25

THE RAIN BEGAN TO FALL ONCE MORE in the early hours of the morning. It fell in large drops that tumbled through a layer of cold air hovering just above the ground. Each drop, upon impact with the previous layer of ice, was transformed instantly to more ice. The rain froze on the rooftops, it froze on the cars. It froze on the street lamps and highways. It froze on the trunks of trees and on the tiniest branches. It froze on the hydro wires, on the mailboxes and on the traffic lights. It froze on the roof of the cathedral, glazing its spire and cross. It froze on the wooden apex of the modernist synagogue and it froze on the stone arch in Ferris Park that says Gateway to the North.

Cardinal had seen many ice storms but never one like this. On Monday he drove into town with absurd slowness. The city around him had been transformed into a gigantic chandelier.

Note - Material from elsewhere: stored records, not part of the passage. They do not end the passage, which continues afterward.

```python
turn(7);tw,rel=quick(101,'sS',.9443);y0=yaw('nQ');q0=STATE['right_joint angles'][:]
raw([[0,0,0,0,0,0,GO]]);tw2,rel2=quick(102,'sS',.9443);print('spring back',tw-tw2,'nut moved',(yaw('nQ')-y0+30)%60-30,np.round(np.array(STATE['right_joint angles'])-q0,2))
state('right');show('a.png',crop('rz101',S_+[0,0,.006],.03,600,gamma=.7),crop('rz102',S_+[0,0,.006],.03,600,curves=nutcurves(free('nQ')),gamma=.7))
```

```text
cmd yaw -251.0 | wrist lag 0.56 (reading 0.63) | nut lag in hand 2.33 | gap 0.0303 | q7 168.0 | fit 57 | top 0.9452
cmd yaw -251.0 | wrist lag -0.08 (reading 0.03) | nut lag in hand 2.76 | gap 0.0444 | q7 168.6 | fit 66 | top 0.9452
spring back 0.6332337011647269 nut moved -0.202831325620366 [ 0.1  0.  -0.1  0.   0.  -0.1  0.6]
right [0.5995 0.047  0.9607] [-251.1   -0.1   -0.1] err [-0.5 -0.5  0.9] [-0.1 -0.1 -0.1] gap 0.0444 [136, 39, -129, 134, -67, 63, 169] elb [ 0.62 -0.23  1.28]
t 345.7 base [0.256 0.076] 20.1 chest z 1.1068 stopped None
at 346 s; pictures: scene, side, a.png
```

He got to work—late, of course—and found that the storm had sealed the Algonquin Bay police station not just in a carapace of ice but into a kind of muffled peace. Several people failed to show up for duty, as did the entire construction crew, and a pleasant quiet hung over the place.

Somewhere someone was whistling—probably Chouinard—and Nancy Newcombe, in charge of the evidence room, was admonishing someone to fill in the date (legibly, thank you very much) beside his or her signature. At the desk next to Cardinal, Delorme was murmuring into the phone. It was amazing to Cardinal how quietly Delorme could conduct business. It always sounded as if she were imparting secrets to a lover, but she was invariably just doing the footwork like everyone else.

Power had been restored to Airport Hill and Cunningham Road—Cardinal had made sure, first thing. But he had resisted the impulse to drive up there and check on his father. Catherine would call Stan from home; he wouldn’t resent hearing from her. Coming home had brought Cardinal a curious kind of tranquility—transient, he knew—but he savoured it as he sat in the early morning silence.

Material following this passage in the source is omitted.